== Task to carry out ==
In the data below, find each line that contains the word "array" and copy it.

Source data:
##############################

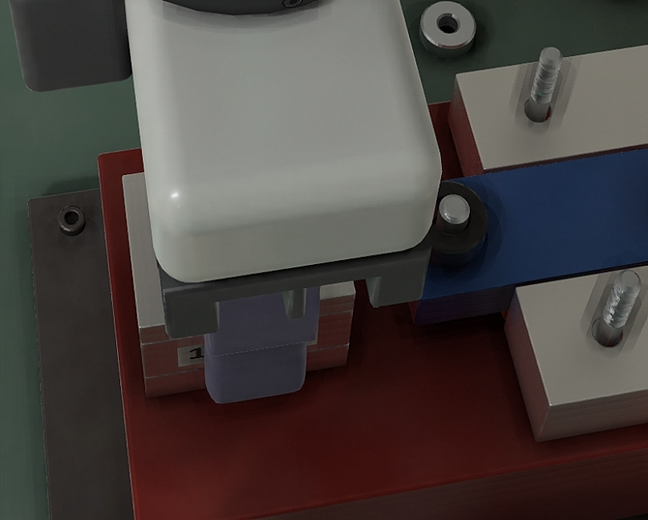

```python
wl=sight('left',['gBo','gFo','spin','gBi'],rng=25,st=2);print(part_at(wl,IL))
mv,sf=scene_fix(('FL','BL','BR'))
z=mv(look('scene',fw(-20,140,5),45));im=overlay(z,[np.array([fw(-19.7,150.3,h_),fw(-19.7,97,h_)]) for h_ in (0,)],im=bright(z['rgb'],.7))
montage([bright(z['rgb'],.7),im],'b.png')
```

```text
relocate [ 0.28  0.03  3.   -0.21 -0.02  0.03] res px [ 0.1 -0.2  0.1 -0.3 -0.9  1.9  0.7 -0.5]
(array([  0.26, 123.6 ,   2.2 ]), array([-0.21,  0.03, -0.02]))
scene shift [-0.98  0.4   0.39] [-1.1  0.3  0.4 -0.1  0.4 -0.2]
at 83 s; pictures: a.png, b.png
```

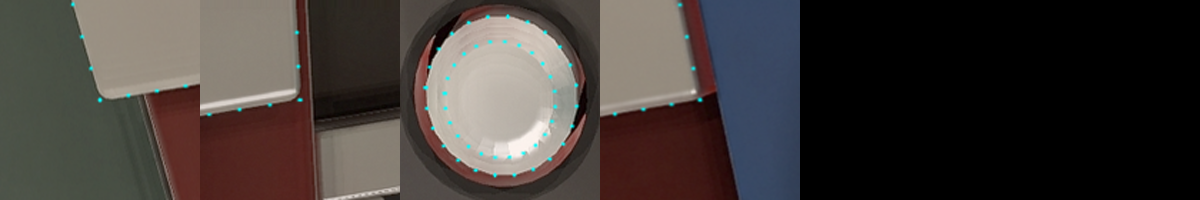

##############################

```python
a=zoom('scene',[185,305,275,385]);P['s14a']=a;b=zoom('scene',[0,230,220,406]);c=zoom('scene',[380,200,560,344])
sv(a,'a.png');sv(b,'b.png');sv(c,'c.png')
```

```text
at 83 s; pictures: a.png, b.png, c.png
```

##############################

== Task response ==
z=mv(look('scene',fw(-20,140,5),45));im=overlay(z,[np.array([fw(-19.7,150.3,h_),fw(-19.7,97,h_)]) for h_ in (0,)],im=bright(z['rgb'],.7))
(array([  0.26, 123.6 ,   2.2 ]), array([-0.21,  0.03, -0.02]))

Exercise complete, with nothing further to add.